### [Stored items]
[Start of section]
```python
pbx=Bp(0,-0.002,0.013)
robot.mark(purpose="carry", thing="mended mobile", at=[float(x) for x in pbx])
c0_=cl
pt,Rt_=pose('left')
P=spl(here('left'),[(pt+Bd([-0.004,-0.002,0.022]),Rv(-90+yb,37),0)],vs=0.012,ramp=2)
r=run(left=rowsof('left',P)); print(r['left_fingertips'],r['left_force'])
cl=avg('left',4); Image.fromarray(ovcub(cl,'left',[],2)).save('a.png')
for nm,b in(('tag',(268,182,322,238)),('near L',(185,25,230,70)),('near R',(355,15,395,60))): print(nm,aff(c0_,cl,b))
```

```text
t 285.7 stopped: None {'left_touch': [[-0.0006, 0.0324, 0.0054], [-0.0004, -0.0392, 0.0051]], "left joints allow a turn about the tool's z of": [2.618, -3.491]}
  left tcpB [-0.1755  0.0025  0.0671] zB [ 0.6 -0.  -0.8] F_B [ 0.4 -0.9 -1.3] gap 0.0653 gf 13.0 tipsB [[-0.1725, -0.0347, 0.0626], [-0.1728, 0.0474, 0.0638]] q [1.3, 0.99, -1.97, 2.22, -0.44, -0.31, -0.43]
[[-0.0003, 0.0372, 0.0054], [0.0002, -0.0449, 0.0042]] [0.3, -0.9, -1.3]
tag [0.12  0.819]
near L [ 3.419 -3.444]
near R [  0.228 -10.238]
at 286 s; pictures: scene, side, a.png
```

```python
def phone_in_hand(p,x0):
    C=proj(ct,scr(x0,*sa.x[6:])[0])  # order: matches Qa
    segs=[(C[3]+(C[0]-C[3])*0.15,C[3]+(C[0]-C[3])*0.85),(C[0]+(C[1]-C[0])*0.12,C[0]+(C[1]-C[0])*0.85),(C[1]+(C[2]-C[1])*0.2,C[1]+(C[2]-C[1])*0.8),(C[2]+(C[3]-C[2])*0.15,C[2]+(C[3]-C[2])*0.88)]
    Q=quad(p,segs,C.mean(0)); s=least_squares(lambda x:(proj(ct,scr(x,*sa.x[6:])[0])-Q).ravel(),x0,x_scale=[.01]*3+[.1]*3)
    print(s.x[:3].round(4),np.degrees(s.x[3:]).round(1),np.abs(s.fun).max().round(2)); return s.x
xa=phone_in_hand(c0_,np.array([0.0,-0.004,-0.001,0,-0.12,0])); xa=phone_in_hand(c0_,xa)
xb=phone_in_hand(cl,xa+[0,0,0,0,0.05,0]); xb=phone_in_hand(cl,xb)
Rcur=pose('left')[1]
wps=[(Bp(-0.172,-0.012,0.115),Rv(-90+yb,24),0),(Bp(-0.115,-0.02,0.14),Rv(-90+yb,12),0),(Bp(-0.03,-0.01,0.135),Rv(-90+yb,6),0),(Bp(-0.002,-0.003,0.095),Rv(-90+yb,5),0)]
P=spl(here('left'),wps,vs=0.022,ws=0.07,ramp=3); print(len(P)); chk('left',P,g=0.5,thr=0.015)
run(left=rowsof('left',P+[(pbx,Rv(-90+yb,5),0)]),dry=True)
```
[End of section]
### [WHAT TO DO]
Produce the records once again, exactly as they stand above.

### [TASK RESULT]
```python
pbx=Bp(0,-0.002,0.013)
robot.mark(purpose="carry", thing="mended mobile", at=[float(x) for x in pbx])
c0_=cl
pt,Rt_=pose('left')
P=spl(here('left'),[(pt+Bd([-0.004,-0.002,0.022]),Rv(-90+yb,37),0)],vs=0.012,ramp=2)
r=run(left=rowsof('left',P)); print(r['left_fingertips'],r['left_force'])
cl=avg('left',4); Image.fromarray(ovcub(cl,'left',[],2)).save('a.png')
for nm,b in(('tag',(268,182,322,238)),('near L',(185,25,230,70)),('near R',(355,15,395,60))): print(nm,aff(c0_,cl,b))
```

```text
t 285.7 stopped: None {'left_touch': [[-0.0006, 0.0324, 0.0054], [-0.0004, -0.0392, 0.0051]], "left joints allow a turn about the tool's z of": [2.618, -3.491]}
  left tcpB [-0.1755  0.0025  0.0671] zB [ 0.6 -0.  -0.8] F_B [ 0.4 -0.9 -1.3] gap 0.0653 gf 13.0 tipsB [[-0.1725, -0.0347, 0.0626], [-0.1728, 0.0474, 0.0638]] q [1.3, 0.99, -1.97, 2.22, -0.44, -0.31, -0.43]
[[-0.0003, 0.0372, 0.0054], [0.0002, -0.0449, 0.0042]] [0.3, -0.9, -1.3]
tag [0.12  0.819]
near L [ 3.419 -3.444]
near R [  0.228 -10.238]
at 286 s; pictures: scene, side, a.png
```

```python
def phone_in_hand(p,x0):
    C=proj(ct,scr(x0,*sa.x[6:])[0])  # order: matches Qa
    segs=[(C[3]+(C[0]-C[3])*0.15,C[3]+(C[0]-C[3])*0.85),(C[0]+(C[1]-C[0])*0.12,C[0]+(C[1]-C[0])*0.85),(C[1]+(C[2]-C[1])*0.2,C[1]+(C[2]-C[1])*0.8),(C[2]+(C[3]-C[2])*0.15,C[2]+(C[3]-C[2])*0.88)]
    Q=quad(p,segs,C.mean(0)); s=least_squares(lambda x:(proj(ct,scr(x,*sa.x[6:])[0])-Q).ravel(),x0,x_scale=[.01]*3+[.1]*3)
    print(s.x[:3].round(4),np.degrees(s.x[3:]).round(1),np.abs(s.fun).max().round(2)); return s.x
xa=phone_in_hand(c0_,np.array([0.0,-0.004,-0.001,0,-0.12,0])); xa=phone_in_hand(c0_,xa)
xb=phone_in_hand(cl,xa+[0,0,0,0,0.05,0]); xb=phone_in_hand(cl,xb)
Rcur=pose('left')[1]
wps=[(Bp(-0.172,-0.012,0.115),Rv(-90+yb,24),0),(Bp(-0.115,-0.02,0.14),Rv(-90+yb,12),0),(Bp(-0.03,-0.01,0.135),Rv(-90+yb,6),0),(Bp(-0.002,-0.003,0.095),Rv(-90+yb,5),0)]
P=spl(here('left'),wps,vs=0.022,ws=0.07,ramp=3); print(len(P)); chk('left',P,g=0.5,thr=0.015)
run(left=rowsof('left',P+[(pbx,Rv(-90+yb,5),0)]),dry=True)
```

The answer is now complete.